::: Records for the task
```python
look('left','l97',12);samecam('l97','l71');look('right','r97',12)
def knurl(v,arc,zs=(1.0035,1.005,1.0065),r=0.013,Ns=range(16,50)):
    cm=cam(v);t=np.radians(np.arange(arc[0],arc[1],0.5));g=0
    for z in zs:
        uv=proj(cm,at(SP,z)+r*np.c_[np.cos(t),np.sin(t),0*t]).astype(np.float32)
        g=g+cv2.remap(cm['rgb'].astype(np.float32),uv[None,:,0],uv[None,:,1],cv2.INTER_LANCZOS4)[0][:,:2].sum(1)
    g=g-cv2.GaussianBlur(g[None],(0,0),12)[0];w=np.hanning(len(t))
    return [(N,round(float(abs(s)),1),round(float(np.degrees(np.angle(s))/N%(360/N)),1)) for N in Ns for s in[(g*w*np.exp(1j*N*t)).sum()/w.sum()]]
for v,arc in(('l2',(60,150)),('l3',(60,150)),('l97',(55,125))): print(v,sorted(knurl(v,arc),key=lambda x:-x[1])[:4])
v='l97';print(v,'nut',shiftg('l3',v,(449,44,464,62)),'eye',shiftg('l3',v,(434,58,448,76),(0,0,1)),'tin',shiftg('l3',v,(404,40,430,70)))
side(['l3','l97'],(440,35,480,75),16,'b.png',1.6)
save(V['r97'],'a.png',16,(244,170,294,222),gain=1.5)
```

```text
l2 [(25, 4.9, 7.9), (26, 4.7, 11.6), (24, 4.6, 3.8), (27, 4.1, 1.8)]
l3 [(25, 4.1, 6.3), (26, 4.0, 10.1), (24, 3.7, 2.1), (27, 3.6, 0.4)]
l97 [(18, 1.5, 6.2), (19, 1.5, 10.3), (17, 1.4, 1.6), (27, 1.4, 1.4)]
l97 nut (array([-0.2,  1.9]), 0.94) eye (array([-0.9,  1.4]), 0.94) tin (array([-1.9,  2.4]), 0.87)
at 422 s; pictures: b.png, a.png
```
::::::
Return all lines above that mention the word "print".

for v,arc in(('l2',(60,150)),('l3',(60,150)),('l97',(55,125))): print(v,sorted(knurl(v,arc),key=lambda x:-x[1])[:4])
v='l97';print(v,'nut',shiftg('l3',v,(449,44,464,62)),'eye',shiftg('l3',v,(434,58,448,76),(0,0,1)),'tin',shiftg('l3',v,(404,40,430,70)))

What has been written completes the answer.